Chosen by God, Men Are the Ones





Perhaps now is not the moment to dismantle gender constructs once more—not while the world teeters under fascism, ethnic cleansing, systemic violence, and visible forms of oppression.

And yet, here I am: writing. Reflecting. Living in a place where gender is not just performed, but structurally divided. I write not with answers, but with a quiet, persistent discomfort—one that sits in the body, in the gym, in the café, in the boardroom—always watching, always separating.

Through this conventional construct, I often find myself physically placed in male-dominated environments. And in that, a loop forms—an absence that is loud.
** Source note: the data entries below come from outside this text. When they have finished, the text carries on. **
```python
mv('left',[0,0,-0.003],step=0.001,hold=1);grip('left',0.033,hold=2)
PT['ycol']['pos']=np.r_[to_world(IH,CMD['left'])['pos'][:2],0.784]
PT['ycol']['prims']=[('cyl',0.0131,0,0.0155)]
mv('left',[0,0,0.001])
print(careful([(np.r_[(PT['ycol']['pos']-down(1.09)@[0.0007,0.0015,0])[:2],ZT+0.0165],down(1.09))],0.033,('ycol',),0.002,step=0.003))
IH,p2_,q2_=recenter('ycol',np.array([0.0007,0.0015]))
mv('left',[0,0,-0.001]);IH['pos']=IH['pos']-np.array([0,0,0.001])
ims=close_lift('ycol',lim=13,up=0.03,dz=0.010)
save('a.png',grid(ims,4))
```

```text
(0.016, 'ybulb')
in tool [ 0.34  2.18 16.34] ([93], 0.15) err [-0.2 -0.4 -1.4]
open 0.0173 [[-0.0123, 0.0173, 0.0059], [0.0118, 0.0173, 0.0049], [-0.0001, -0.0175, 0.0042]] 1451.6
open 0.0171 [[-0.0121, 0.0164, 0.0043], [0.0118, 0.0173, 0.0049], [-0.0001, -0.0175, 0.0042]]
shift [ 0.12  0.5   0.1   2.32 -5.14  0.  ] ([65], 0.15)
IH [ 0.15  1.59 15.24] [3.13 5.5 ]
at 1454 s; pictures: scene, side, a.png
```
The absence of what is not a man. This absence feeds into a cycle of separation, of societal alienation, of invisibility.

I remember the other day at the gym, surrounded by men, when my trainer casually dropped one of the oldest sexist metaphors around: women as meals. His point, whether serious or half-joked, was that men tire of eating the same thing every day. Therefore, by that logic, one woman is never enough.

Later that night, I went to a nearby café and ran into a friend. He was venting about work—specifically, about a female manager. She was, according to him, “bossy” and “man-like” simply because she had been assertive, bold, and the loudest voice in a room full of men. Yes, she was the only woman in that meeting. But no, she did not fit their definition of what a woman should be, as he and his colleagues later agreed.

“Why would we treat her like a woman if she chooses to act like a man?” one of them said.

That’s when I remembered what an older man told me, just a week earlier, in a mall in Riyadh, an echo, of course, of the Adam and Eve creation story:

“Men are naturally selected by God to lead. Women were made to follow—to be part of the whole. The man is the image of God.”

As that night ended, I laughed—genuinely. Because the concept of gender, in this context, isn’t just a social norm. It’s a sacred architecture. It bleeds into every conversation, regardless of who’s speaking. Whether it’s a man justifying multiple relationships, an employee complaining about his female boss, or an elder claiming divine entitlement, the root logic remains: man as the default. Woman as deviation, and that all within a limited binary course, that does not even include other non-binary identities.

And so the question becomes less about how to deconstruct the system—and more about how, as individuals, we can stop seeing “the other” through a gendered, racial, or classist lens. How we can decenter ourselves from that logic of hierarchy. How we can resist the instinct to place the self, or the familiar, at the center of what is worthy, normal, or chosen by God.